For the past six months, I have been working with a new therapist. I started working with her after the painful ending of my previous therapy. The new therapist is absolutely fine. There are lots of aspects to her/the work which on paper are really positive (so far, at least) - she is experienced; she is well trained/qualified; she is friendly and gentle; she is open to different ways of working (she is somatic trained, offers sessions outdoors, etc); she offers insights; she seems self-aware and has done a lot of personal therapy so her stuff does not impact my work; she is confident with darker stuff; she seems safe and robust.

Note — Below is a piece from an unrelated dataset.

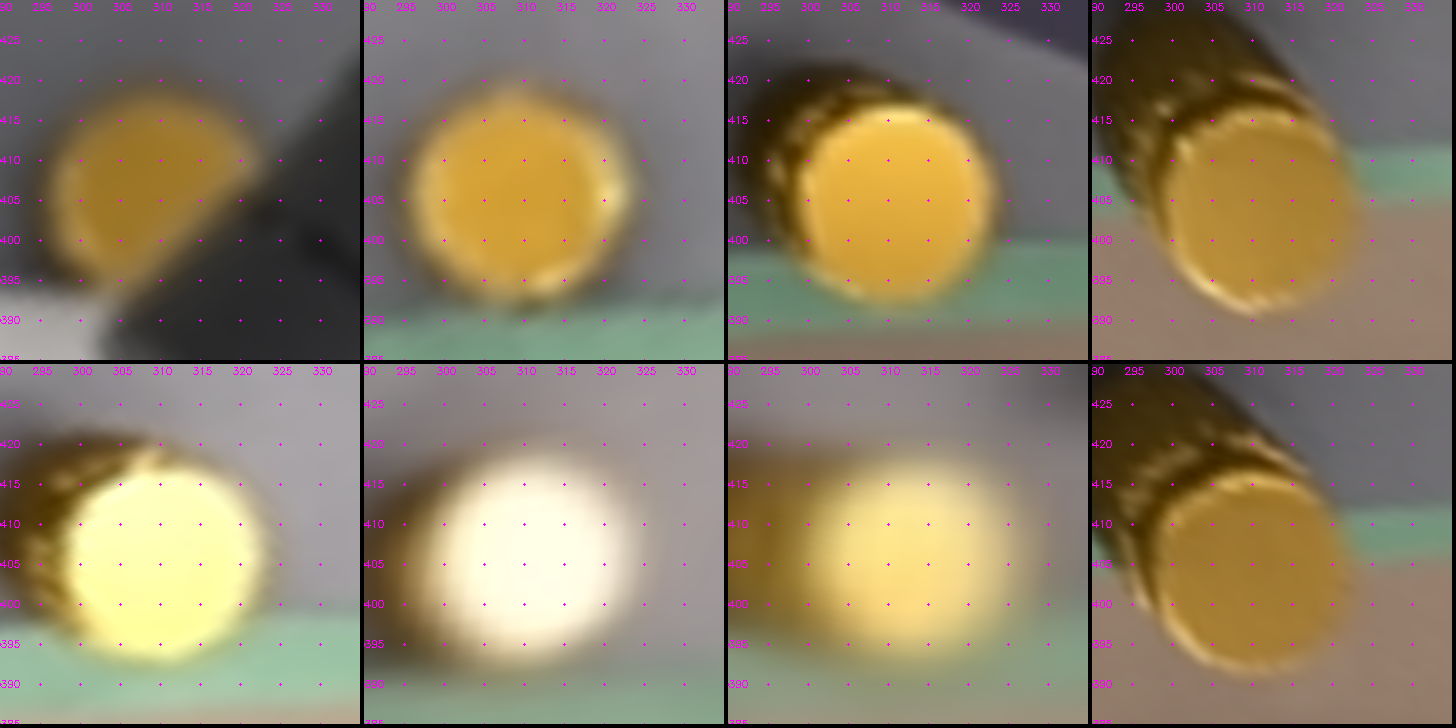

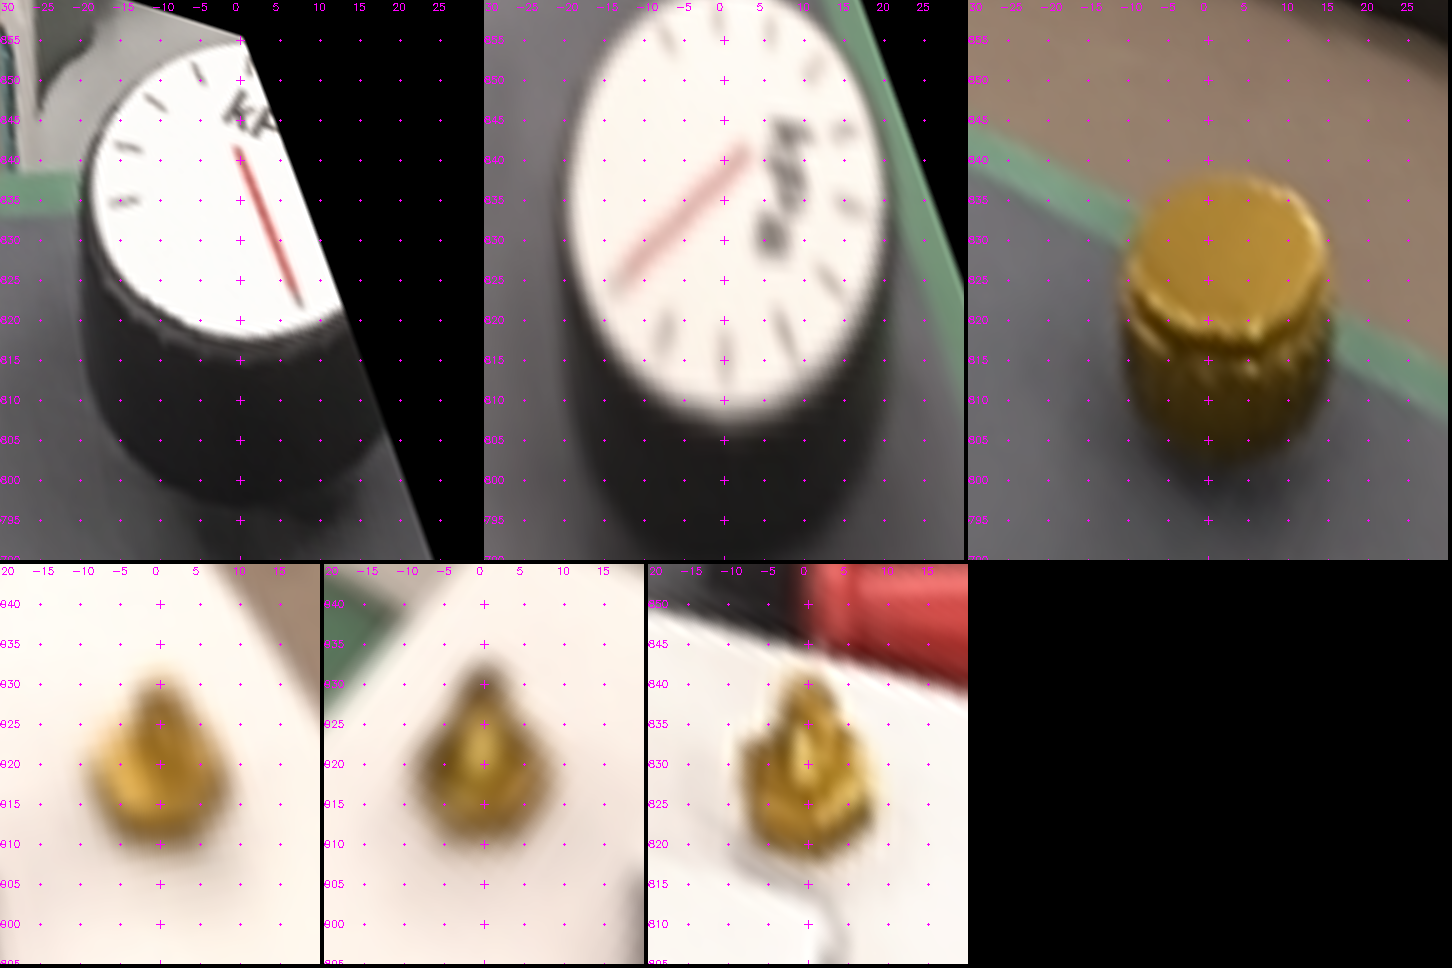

For me, I feel relatively comfortable with her; I often leave session with material which is useful; I don't particularly trust her but I believe she has good intentions; I like the town where she works and I enjoy the routine I have established around attending the session; I feel able to raise uncomfortable stuff.

She's nice. I don't like her. I don't dislike her. I don't feel any pazazz! Mostly, I feel indifferent towards her and often varying degrees of irritation (she talks too much and she is too smiley, for example). I miss feeling something for my therapist. Lots of my work lies within the relational stuff and it feels like there is something lacking because there is nothing gutsy going on.

Do you think indifference itself can create conditions for good work? Maybe this is decent, solid therapy and I don't really value it because I am used to something more complex - my previous therapy was full of intense feelings on both sides and was characterised by ruptures and was often (borderline) unethical.

(I am also aware that the possibility for me to develop intense feelings is entirely possible and in a few months time I might be posting here with my hands wringing with love or hate or both!).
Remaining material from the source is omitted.